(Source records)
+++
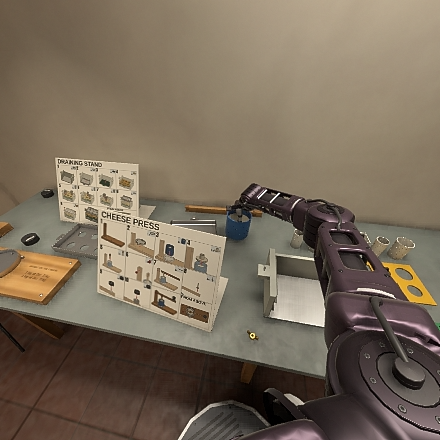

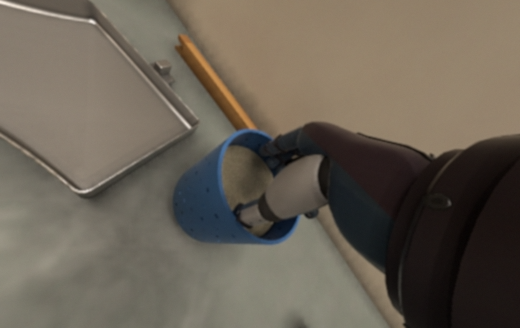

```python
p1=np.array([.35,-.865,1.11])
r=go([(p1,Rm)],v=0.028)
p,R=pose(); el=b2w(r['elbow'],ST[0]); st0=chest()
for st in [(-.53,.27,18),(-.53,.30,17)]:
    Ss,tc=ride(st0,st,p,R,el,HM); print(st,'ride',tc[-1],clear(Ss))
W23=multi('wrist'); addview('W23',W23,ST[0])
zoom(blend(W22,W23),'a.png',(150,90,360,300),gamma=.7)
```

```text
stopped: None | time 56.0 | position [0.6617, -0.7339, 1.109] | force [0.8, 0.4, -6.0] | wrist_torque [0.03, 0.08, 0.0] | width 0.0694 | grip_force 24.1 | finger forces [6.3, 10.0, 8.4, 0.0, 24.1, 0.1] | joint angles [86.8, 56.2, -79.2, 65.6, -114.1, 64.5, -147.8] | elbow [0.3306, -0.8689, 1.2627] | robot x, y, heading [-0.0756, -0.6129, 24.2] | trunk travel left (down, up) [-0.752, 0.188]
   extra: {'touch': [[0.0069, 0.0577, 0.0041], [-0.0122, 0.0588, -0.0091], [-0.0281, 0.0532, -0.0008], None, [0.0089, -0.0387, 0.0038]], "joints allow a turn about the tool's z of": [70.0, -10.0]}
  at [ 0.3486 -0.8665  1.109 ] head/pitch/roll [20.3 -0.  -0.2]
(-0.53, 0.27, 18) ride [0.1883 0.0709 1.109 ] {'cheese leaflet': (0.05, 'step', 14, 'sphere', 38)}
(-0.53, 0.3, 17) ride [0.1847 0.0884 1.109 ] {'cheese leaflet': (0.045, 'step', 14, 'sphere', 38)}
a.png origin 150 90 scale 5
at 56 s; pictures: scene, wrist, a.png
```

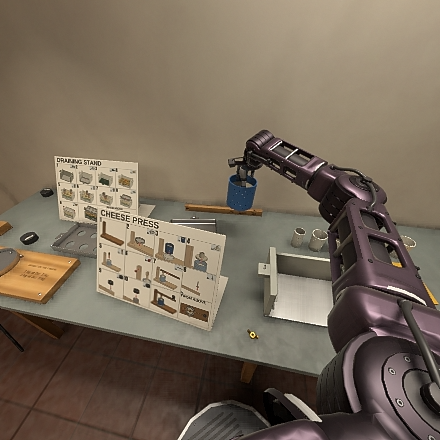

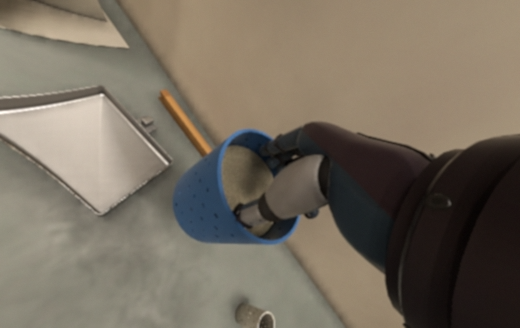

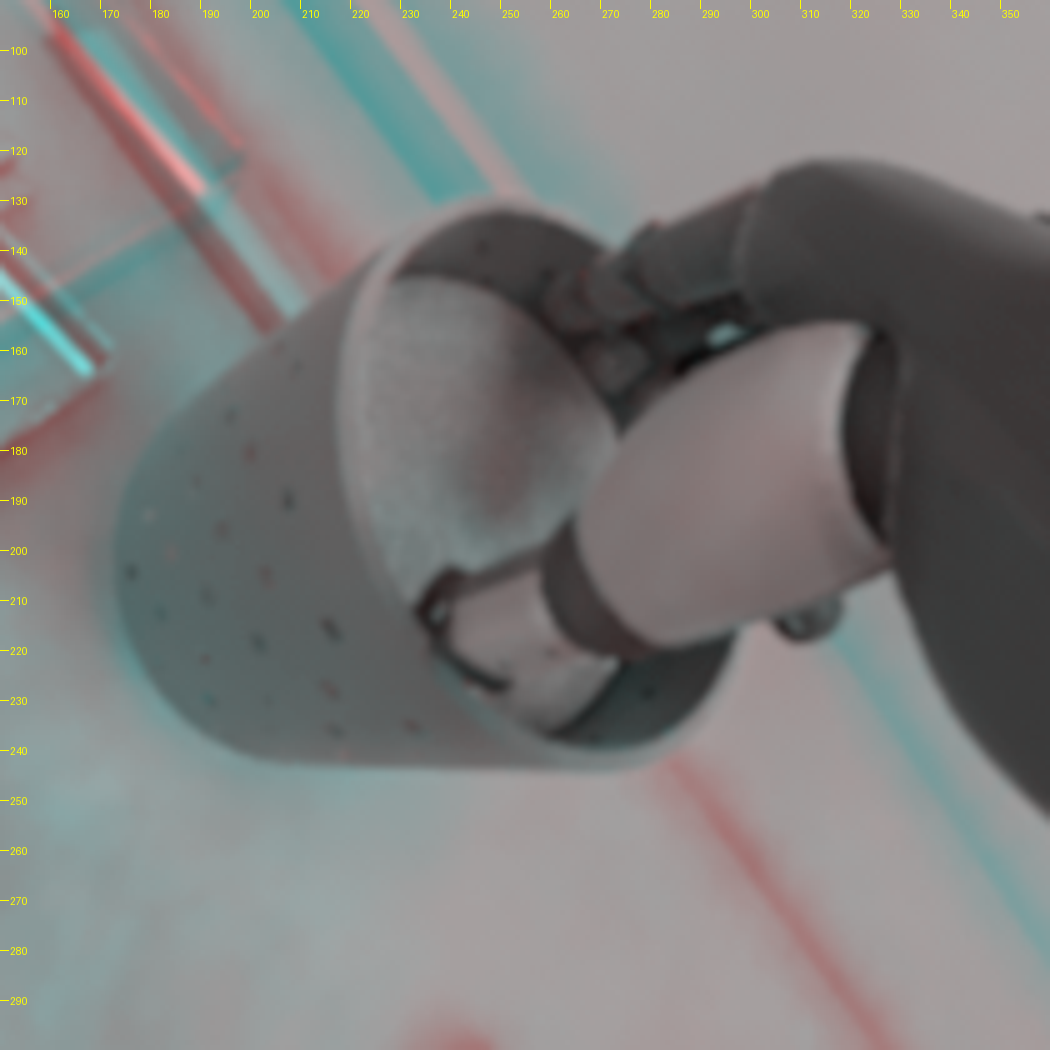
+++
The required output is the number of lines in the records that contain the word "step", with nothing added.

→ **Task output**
2